Pero esto del absentismo escolar no es exclusivo del Tercer Mundo y en muchos países desarrollados los niños y jóvenes han encontrado en este método una alternativa a las clases convencionales que consideraban aburridas y poco prácticas lo que había sido objeto de su abandono de las aulas.
En el año 2010 esta organización se asoció con los países del este de África para enviar quince millones de portátiles a niños de Kenia, Uganda, Tanzania, Ruanda y Burundi.
La Fundación Telefónica y la Fundación Bancaria La Caixa decidieron en el año 2016 crear un programa de educación basado en la educación digital a los niños de entornos vulnerables en África, Asia y América Latina. La idea es llevar a estos niños tabletas, en lugar de ordenadores para mejorar su aprendizaje. El objetivo es llegar a 10 millones de 23 países diferentes antes de 2020.
A los niños les encanta aprender con las tabletas digitales, las consideran divertidas y fáciles de usar y les acerca al mundo real de fuera de sus aldeas. Ese mundo en el que sueñan algún día poder trabajar, vivir…y saben que la única manera que les queda es aprender con las pocas herramientas que les faciliten.

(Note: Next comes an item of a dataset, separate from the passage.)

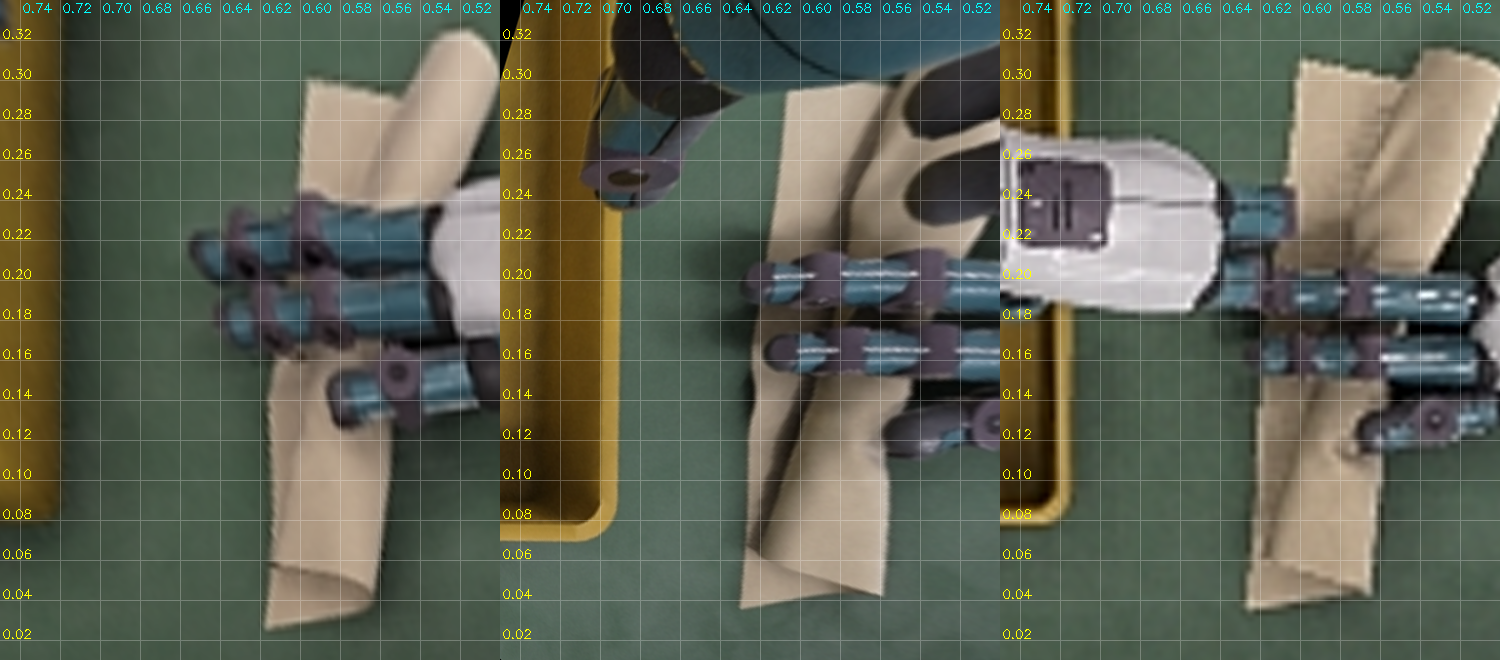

Ayudar a disminuir la brecha de la digitalización entre los países es una de las mejores formas de ayudar a combatir las desigualdades, entre ellas las que se dan en el ámbito educativo.
La llegada de la digitalización a estos lugares del planeta, a estos niños llenos de curiosidad pero sin medios para ejercitarla, contribuye a democratizar la educación entre todos los niños del mundo.